Learn ways to spot trading opportunities using wave analysis and other technical analysis methods
By: Elliott Wave International
Senior Analyst Jeffrey Kennedy is the editor of our Elliott Wave Junctures and one of our most popular instructors. Jeffrey's primary analytical method is the Elliott Wave Principle, but he also uses several other technical tools to supplement his analysis.
In this trading lesson, Jeffrey demonstrates how to determine when an Elliott wave trade setup becomes a trade.
MarketClub is known for our "Trade Triangle" technology. However, if you have used other technical analysis indicators previously, you can use a combination of the studies and other techniques in conjunction with the "Trade Triangles" to further confirm trends.
Elliott Wave Theory categorizes price movement in terms of predictable waves. Beginning in the late 1980s, R.N. Elliott developed his own concept of price waves and their predictive qualities. In Elliott theory, waves moving with the trend are called impulse waves, while waves moving against it are called corrective waves.
Impulse waves are broken down into five primary price movements, while correction waves are broken down into three. An impulse wave is always followed by a correction wave, so any complete wave cycle will contain either distinct price movements. Breaking down the primary waves of the impulse, correction wave cycle into sub-waves produces a wave count of 34 (21 from the impulse wave plus 13 from the correction wave), producing more Fibonacci numbers. Elliott analysis can be applied to time frames as short as 15 minutes or as long as decades, with smaller waves functioning as subwaves of larger waves, which are in turn sub-waves of still larger formations.
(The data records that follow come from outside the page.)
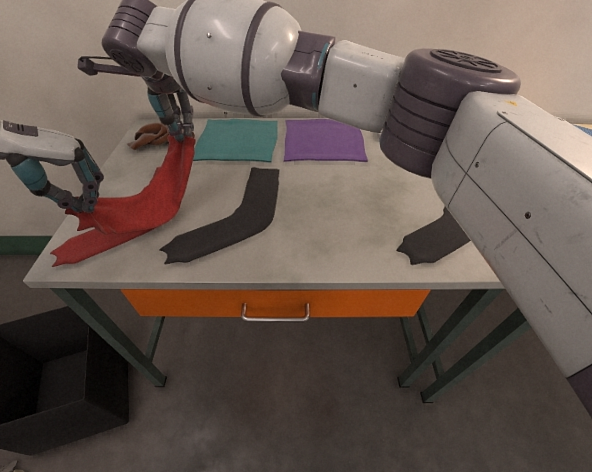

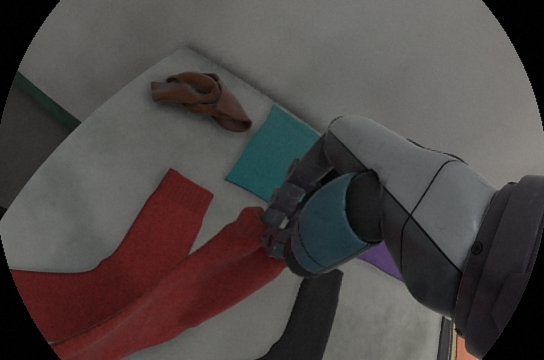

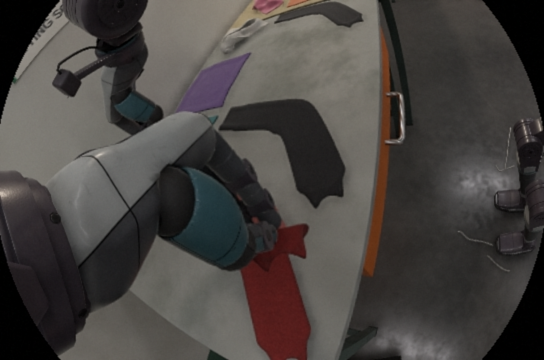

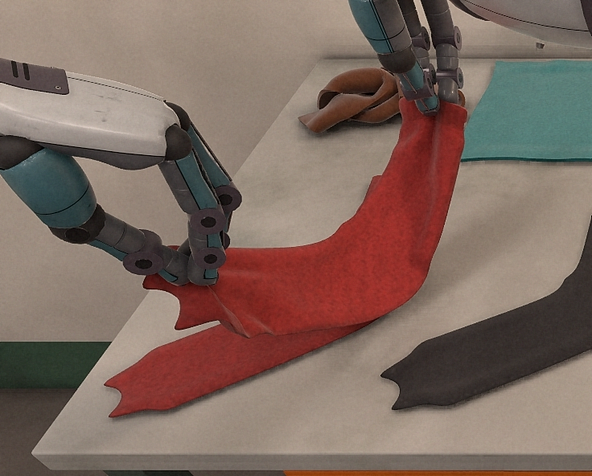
By analyzing price charts and maintaining wave counts, you can determine price objectives and reversal points.
A key element of Elliott analysis is defining the wave context you are in: Are you presently in an impulse wave uptrend, or is it just he correction wave of a larger downtrend? The larger the time frame you analyze, the larger the trend or wave you find yourself in. Because waves are almost never straightforward, but are instead composed of numerous sub-waves and minor aberrations, clearly defining waves (especially correction wave) is as much an art as any other kind of chart analysis.
Fibonacci ratios play a conspicuous role in establishing price objectives in Elliott theory. In an impulse wave, the three principal waves moving in the direction of the trend are separated by two smaller waves moving against the trend. Elliotticians often forecast the tops or bottoms of upcoming waves by multiplying precious waves by a Fibonacci ratio. For example, to estimate a price objective for wave III, multiply wave I by the Fibonacci ratio of 1.618 and add it to the bottom of wave II for a price target. Fibonacci numbers also are evident in the time it takes for price patterns to develop and cycles to complete.